Caro leitor:
como você se sentiria se chegasse a sua casa uma conta de Brasília informando que você, como todos os outros brasileiros, precisa pagar sua parte numa despesa de férias de um servidor do governo? A cobrança nunca chegou nem vai chegar de forma explícita, mas é exatamente isso que aconteceu. Ministros e outros altos funcionários do governo FHC foram descansar e se divertir com a família em fins de semana na paradisíaca ilha de Fernando de Noronha, usando de graça aviões da FAB e lançando despesas na conta de Brasília. Tudo por baixo do pano. Ao preencher a declaração de imposto de renda, cada brasileiro teve de desembolsar sua parcela para cobrir essa mordomia oficial. Soube-se que pelo menos seis ministros e dois ex-ministros, além do ENGAVETADOR-geral da República, Geraldo Brindeiro, esticaram até Fernando de Noronha nas asas do pacote gratuito. Como alguns caíram de amores pela ilha, voltaram outras vezes, de modo que as nove autoridades fizeram, pelo menos, dezesseis viagens para lá – sempre com avião oficial e hospedagem gratuita no melhor hotel da ilha, o Hotel de Trânsito, do Ministério da Aeronáutica, um casarão com cinco quartos encarapitado no alto de um morro e de cuja varanda se descortina uma bonita paisagem.
Os ministros na época: Kandir, Paulo Renato, Lampreia e Clóvis Carvalho e o ENGAVETADOR-geral da República, Geraldo Brindeiro: ninguém contou que tomou avião oficial para descansar na ilha de Fernando de Noronha, mas, à medida que as viagens vieram a público, alguns já puseram a mão no bolso para ressarcir o Erário. Brindeiro pagou 18 000 reais e Clóvis Carvalho desembolsou 25.000.
O ministro Padilha, o ex-ministro Gustavo Krause e os ministros Raul Jungmann e José Serra: todos estiveram em Fernando de Noronha, mas cada um deu uma desculpa. Padilha e Serra disseram que foram a trabalho. No fim de semana. Com a patroa. Krause adorou o passeio e recomendou aos colegas. Jungmann assumiu que foi, acha que fez certo e não quis pagar.

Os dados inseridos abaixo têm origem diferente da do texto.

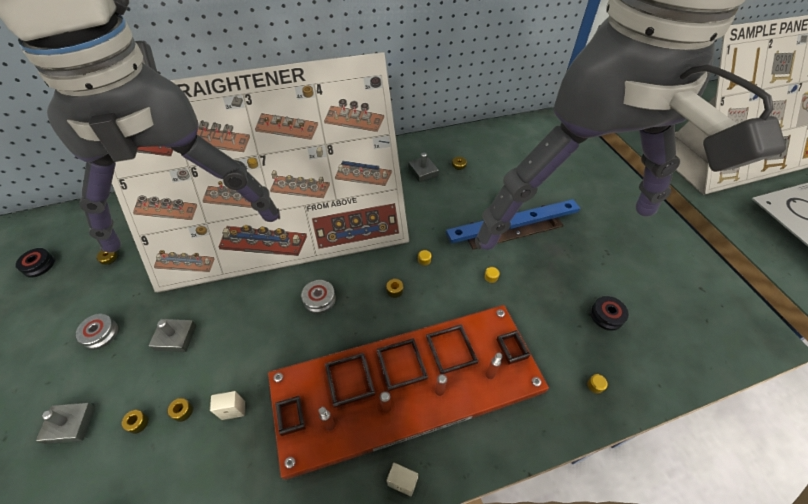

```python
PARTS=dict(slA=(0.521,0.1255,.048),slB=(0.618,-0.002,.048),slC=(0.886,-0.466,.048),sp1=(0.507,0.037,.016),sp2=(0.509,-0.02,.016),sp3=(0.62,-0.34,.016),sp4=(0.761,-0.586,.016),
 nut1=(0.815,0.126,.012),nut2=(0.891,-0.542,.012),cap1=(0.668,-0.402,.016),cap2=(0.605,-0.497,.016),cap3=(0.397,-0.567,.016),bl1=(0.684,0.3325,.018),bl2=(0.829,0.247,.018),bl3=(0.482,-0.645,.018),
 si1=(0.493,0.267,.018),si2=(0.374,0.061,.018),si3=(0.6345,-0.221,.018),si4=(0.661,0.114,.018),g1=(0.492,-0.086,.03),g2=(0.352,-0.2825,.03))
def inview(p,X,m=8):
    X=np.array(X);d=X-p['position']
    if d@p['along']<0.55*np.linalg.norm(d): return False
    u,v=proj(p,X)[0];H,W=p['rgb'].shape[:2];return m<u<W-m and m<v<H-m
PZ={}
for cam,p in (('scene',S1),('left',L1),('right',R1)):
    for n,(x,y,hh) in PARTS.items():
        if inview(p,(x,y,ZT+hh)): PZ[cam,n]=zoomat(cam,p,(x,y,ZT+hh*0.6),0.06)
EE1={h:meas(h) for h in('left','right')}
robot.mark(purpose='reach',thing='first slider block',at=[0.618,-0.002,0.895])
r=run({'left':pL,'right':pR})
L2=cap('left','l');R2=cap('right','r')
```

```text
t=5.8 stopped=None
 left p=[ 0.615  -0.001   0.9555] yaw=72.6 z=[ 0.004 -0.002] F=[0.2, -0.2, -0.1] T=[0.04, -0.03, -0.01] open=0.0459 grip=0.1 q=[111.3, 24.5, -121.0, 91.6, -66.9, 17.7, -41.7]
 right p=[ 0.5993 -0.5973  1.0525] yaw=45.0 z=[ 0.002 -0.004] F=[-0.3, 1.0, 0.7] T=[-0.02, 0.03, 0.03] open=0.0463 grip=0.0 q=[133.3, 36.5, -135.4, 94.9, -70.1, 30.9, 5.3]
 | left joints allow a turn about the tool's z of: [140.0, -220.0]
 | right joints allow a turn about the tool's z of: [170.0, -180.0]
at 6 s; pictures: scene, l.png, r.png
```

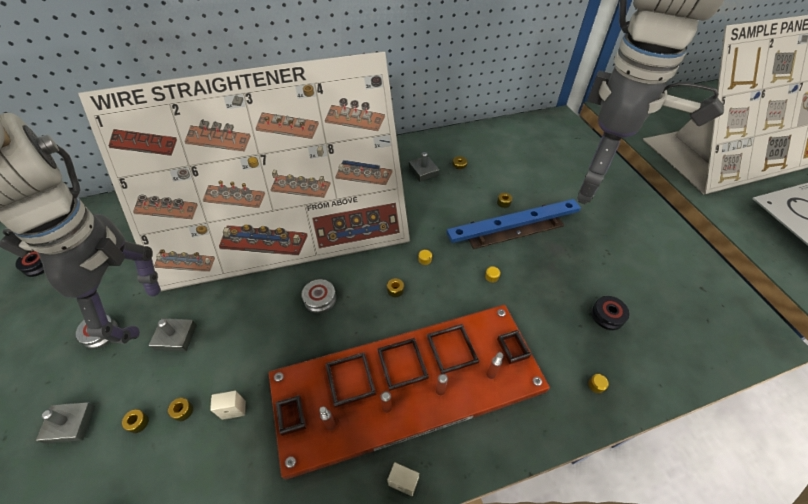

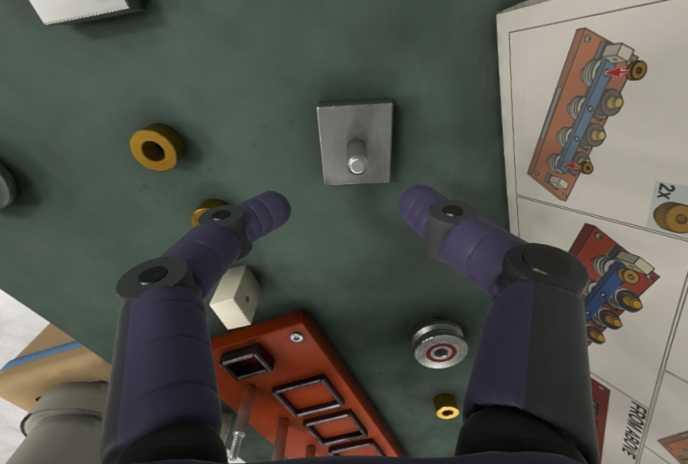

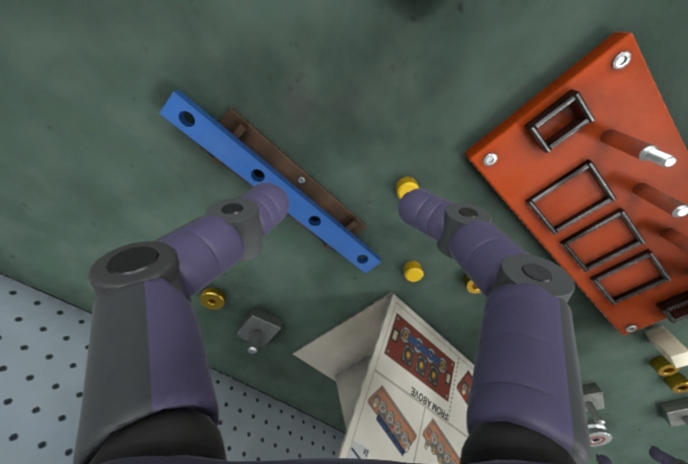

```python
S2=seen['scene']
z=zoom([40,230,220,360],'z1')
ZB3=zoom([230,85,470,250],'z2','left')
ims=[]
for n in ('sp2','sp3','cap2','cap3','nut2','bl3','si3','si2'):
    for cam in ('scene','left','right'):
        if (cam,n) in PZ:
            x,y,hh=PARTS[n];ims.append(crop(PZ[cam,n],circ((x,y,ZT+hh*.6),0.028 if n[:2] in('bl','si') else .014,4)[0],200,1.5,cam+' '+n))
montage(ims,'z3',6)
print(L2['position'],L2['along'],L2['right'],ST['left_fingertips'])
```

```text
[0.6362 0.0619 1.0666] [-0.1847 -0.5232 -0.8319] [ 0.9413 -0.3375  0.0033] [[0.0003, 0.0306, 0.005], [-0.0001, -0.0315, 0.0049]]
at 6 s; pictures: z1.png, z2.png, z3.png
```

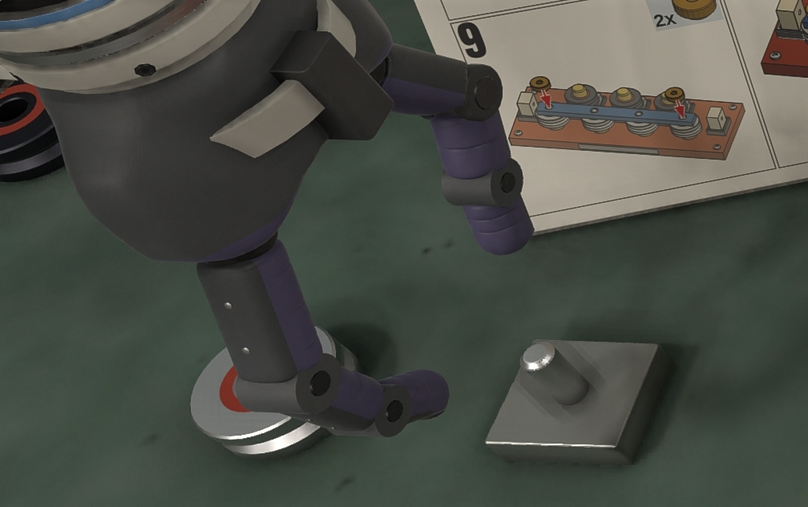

O ministro da Casa Civil, Clóvis Carvalho, já viajou a lazer para a ilha quatro vezes nos jatinhos oficiais da FAB. Uma das viagens, realizada no Carnaval , na qual levou a mulher, Gema, os cinco filhos, o namorado de uma filha e a namorada de um filho, ficando por lá uma semana, acabou sendo paga pelo próprio ministro. Ele não pagou pelo passeio. Mas a história acabou saindo na imprensa e o ministro mudou de opinião. Apanhado com a boca na botija, Clóvis Carvalho não teve outro jeito senão fazer um cheque pessoal de 25.000 reais, que foi depositado na conta do governo. Parecia que o problema estava contornado quando se descobriu que o circunspecto Clóvis Carvalho fizera outras três viagens de lazer ao paraíso de Fernando de Noronha – entre janeiro e fevereiro de 1996, 1997 e 1998 –, sobre as quais não deu um pio, mesmo sendo tucano de bico comprido. Para não ter de pagar a conta inteira, que poderia chegar perto dos 100.000 reais, Clóvis Carvalho preferiu silenciar para ver se colava. Não colou. Na semana passada, as três viagens secretas vieram a público.

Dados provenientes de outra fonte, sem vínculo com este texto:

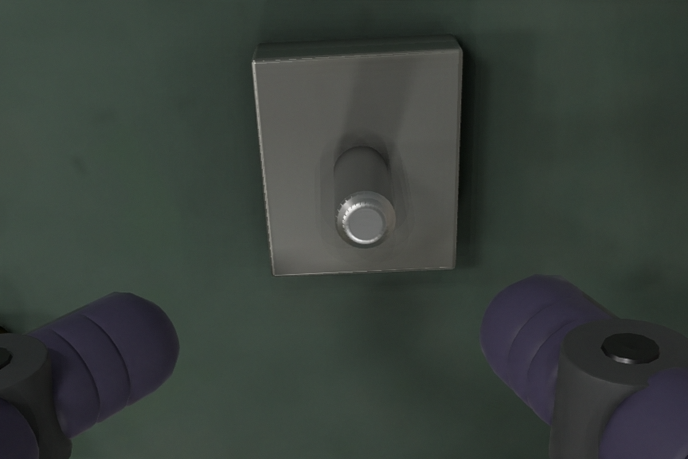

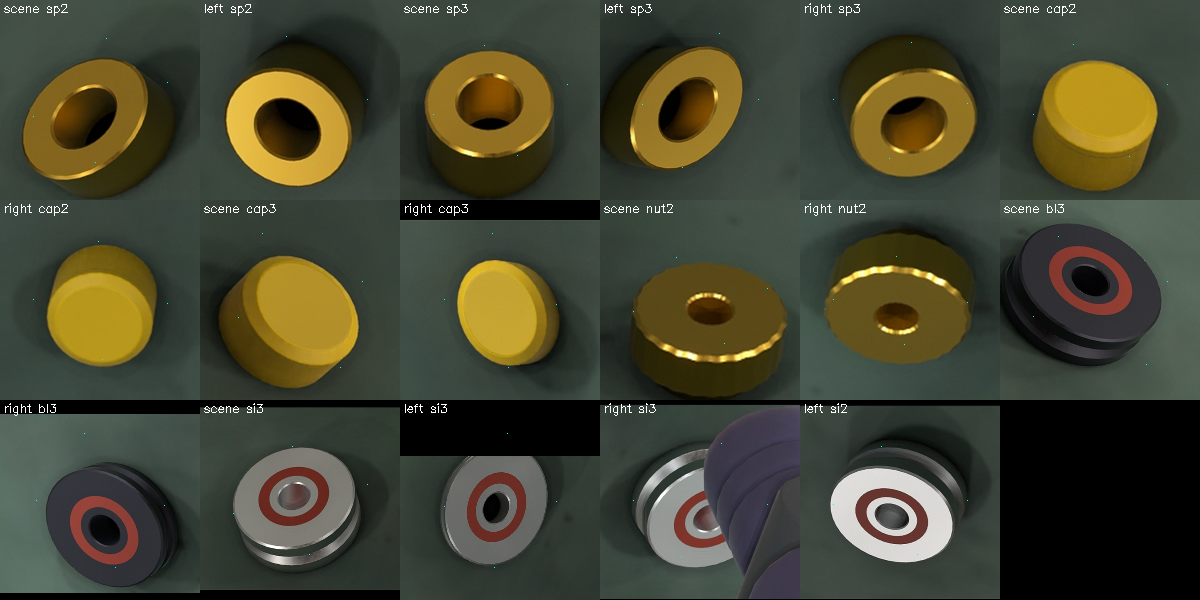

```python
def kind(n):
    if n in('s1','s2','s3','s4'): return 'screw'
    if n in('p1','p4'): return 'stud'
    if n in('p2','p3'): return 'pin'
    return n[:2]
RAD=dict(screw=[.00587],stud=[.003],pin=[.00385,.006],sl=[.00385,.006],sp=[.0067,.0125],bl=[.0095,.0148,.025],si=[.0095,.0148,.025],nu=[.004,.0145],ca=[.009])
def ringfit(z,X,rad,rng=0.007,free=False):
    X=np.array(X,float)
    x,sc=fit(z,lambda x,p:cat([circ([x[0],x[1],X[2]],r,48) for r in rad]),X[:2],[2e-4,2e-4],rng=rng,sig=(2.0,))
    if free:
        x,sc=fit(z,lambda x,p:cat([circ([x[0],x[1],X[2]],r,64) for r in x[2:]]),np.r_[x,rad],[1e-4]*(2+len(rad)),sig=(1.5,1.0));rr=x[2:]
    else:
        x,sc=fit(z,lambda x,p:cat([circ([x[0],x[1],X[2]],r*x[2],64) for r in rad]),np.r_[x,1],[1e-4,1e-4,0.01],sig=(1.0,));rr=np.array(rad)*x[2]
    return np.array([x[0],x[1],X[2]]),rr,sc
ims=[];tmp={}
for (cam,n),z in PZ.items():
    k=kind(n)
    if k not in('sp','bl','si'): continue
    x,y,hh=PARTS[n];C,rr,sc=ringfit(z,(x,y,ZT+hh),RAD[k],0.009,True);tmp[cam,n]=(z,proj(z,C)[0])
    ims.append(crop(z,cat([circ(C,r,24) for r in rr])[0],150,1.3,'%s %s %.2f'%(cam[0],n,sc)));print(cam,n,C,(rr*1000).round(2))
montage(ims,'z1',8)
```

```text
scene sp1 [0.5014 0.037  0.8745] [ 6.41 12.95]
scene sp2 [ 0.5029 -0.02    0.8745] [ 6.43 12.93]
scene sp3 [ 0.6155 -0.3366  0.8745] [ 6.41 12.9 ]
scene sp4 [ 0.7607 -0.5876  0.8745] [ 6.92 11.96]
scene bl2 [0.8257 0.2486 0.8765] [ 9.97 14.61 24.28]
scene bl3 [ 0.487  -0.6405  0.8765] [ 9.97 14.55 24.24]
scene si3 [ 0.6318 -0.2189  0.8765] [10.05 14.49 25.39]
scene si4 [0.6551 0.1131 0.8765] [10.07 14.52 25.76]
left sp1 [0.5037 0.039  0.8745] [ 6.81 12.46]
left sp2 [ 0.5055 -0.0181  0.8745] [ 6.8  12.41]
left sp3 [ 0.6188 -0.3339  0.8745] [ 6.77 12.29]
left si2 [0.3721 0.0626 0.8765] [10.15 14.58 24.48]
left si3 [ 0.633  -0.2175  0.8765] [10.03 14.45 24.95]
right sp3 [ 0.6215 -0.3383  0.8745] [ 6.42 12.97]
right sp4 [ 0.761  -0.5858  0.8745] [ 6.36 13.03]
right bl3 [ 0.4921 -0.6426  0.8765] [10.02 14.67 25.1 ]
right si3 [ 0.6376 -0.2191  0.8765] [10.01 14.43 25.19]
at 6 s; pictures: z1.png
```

O ENGAVETADOR-geral da República, Geraldo Brindeiro, cuja função, entre outras coisas, além de engavetar denúncias, era ficar de olho em quem abusava do patrimônio público, também foi à ilha com a mulher e os filhos. Sua visita durou dez dias, e ele pagou por ela quatro meses depois, ocasião em que foi divulgada a história da viagem gratuita de Clóvis Carvalho. Brindeiro desembolsou 18.000 reais, antes que alguém fizesse alguma cobrança. Não satisfeito com o ressarcimento, tornou seu gesto público. Exibiu o recibo de pagamento, fez uma nota à imprensa reconhecendo o erro e, na terça-feira, ainda reuniu um grupo de procuradores para pedir desculpas. Depois descobriu-se que, a exemplo do ministro Clóvis Carvalho, Brindeiro também silenciara sobre duas outras viagens à ilha a bordo de avião da FAB. Aparentemente, o procurador esqueceu essas outras excursões.